Planning sexual activity
How to plan a sex date and prioritize your sex life
Before prostate cancer surgery, having sex may have been more spontaneous and exciting. And it’s normal to miss those aspects of it. But don’t get it wrong—sex can still be amazing!
Now, you may need to put more thought into ‘setting the scene’ for your sexy time. This helps you prepare and make the experience more romantic or erotic or whatever you want it to be. Planning for sex ahead of time also makes it something you can be looking forward to. So, why not give it a try?
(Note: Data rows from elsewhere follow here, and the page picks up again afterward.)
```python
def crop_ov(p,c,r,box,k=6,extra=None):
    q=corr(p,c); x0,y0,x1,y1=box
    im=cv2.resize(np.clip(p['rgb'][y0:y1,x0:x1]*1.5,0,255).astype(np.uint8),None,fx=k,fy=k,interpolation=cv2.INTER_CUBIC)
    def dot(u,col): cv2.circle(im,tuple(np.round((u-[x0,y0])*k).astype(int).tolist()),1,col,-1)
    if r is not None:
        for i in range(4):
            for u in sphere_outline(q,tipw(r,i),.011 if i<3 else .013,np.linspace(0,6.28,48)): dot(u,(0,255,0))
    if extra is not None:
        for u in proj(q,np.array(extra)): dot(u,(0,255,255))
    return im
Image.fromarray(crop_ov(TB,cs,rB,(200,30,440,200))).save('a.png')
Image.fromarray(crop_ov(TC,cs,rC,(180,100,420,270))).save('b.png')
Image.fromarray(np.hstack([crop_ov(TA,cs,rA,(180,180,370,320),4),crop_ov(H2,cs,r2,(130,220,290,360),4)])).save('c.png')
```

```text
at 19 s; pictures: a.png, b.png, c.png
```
What do I need for a sex date?
The main idea behind planning a sex date is for you and your partner to explore different ways of having sexual pleasure. It’s not all about penetration. It’s about touch, sharing desire, being playful and open.
Get it on the calendar:
First, find a time you can be alone together and get it on both your calendars. Use a code name that only the two of you know—like ‘check the oil’. Have some fun with the idea.
Before the date:
Gather what you might need—like sex toys, massage oil, lubricant, or vibrator.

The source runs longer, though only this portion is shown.